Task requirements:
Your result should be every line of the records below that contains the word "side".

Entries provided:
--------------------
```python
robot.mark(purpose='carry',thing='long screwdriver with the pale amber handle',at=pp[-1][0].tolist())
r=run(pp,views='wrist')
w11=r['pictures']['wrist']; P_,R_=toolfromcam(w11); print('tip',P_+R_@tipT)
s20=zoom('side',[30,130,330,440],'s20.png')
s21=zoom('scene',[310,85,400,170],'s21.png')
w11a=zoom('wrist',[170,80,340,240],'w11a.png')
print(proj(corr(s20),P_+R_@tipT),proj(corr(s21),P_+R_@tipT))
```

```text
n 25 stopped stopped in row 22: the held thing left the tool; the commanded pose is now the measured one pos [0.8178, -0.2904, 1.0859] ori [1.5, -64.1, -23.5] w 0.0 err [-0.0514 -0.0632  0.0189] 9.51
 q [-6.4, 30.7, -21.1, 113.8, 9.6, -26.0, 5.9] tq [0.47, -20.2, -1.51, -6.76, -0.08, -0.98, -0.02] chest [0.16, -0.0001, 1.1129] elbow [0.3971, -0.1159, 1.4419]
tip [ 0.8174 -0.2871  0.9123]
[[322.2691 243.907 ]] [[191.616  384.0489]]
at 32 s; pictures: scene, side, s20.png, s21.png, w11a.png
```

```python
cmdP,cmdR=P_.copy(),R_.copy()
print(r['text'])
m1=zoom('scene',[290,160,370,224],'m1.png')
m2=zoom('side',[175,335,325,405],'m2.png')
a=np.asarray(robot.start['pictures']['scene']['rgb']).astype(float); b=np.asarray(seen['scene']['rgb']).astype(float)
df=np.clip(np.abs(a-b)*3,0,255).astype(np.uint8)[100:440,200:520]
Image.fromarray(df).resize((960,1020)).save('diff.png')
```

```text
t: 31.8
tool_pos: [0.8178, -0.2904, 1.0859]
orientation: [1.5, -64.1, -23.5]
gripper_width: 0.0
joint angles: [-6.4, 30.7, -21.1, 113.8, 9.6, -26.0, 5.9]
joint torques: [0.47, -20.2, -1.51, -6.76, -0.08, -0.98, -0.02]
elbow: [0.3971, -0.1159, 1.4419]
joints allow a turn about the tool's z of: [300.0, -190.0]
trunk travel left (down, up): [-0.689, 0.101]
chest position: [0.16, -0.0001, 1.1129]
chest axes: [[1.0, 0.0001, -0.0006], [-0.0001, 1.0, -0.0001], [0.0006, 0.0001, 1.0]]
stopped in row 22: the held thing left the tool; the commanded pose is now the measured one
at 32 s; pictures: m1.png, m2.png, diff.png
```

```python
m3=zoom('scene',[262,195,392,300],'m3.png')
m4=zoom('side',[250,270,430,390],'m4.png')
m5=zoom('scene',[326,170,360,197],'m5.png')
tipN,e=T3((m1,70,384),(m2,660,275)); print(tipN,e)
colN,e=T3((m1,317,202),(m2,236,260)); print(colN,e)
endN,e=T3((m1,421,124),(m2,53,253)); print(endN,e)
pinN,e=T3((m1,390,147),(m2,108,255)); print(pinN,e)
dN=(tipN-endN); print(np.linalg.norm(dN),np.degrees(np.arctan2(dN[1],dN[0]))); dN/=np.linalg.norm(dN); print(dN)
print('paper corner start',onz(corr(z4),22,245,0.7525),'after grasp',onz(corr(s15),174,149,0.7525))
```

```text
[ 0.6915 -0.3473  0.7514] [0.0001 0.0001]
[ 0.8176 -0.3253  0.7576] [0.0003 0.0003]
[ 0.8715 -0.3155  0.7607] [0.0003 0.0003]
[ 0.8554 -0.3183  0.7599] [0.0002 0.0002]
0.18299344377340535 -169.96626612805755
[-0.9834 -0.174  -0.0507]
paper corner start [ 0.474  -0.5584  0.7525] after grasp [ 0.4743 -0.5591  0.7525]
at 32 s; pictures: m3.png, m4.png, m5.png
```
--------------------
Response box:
s20=zoom('side',[30,130,330,440],'s20.png')
at 32 s; pictures: scene, side, s20.png, s21.png, w11a.png
m2=zoom('side',[175,335,325,405],'m2.png')
m4=zoom('side',[250,270,430,390],'m4.png')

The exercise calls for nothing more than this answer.